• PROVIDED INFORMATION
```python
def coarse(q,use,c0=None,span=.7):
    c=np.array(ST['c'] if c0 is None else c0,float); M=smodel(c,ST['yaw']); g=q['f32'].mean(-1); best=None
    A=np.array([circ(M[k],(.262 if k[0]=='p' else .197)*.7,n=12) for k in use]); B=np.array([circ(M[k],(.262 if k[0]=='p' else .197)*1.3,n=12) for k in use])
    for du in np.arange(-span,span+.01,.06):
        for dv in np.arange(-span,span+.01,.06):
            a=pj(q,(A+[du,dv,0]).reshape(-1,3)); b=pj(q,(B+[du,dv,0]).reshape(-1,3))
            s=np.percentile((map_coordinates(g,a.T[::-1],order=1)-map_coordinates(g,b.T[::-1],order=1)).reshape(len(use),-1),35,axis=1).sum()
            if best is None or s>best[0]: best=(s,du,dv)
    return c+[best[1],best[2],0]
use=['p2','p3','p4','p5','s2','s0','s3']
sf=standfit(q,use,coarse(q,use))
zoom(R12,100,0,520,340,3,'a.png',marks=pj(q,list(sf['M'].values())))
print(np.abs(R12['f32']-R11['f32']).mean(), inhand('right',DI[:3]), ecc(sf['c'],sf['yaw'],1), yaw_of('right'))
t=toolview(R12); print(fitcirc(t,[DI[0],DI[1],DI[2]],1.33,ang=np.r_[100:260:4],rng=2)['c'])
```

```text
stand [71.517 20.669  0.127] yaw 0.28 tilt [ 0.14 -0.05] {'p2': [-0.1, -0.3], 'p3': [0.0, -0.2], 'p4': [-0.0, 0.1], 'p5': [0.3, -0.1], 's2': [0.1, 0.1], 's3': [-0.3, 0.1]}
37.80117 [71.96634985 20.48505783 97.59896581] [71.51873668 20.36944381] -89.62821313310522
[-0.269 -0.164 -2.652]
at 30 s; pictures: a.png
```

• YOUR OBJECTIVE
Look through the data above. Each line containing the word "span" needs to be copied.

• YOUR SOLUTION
def coarse(q,use,c0=None,span=.7):
    for du in np.arange(-span,span+.01,.06):
        for dv in np.arange(-span,span+.01,.06):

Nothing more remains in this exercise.